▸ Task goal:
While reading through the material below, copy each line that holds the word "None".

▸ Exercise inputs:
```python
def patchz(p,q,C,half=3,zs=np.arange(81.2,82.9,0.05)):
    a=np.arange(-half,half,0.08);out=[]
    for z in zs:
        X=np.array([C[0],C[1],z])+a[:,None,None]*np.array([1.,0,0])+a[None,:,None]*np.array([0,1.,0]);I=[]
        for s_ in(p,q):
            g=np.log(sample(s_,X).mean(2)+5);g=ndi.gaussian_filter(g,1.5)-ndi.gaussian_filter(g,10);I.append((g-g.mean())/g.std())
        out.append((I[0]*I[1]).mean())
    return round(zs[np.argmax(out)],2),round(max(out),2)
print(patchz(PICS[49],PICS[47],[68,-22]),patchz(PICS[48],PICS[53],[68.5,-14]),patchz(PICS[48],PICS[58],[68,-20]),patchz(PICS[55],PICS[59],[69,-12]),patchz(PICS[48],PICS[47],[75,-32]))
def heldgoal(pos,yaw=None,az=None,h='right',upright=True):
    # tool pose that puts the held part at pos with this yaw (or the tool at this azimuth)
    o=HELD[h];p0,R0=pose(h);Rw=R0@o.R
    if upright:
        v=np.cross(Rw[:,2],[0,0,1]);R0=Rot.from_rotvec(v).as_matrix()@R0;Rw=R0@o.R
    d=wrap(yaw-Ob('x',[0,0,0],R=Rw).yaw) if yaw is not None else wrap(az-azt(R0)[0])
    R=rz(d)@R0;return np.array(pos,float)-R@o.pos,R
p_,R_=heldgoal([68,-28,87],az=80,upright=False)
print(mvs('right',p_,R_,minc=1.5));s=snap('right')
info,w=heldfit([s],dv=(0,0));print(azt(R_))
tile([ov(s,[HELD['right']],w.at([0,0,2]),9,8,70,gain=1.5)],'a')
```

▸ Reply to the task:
        X=np.array([C[0],C[1],z])+a[:,None,None]*np.array([1.,0,0])+a[None,:,None]*np.array([0,1.,0]);I=[]
def heldgoal(pos,yaw=None,az=None,h='right',upright=True):
    d=wrap(yaw-Ob('x',[0,0,0],R=Rw).yaw) if yaw is not None else wrap(az-azt(R0)[0])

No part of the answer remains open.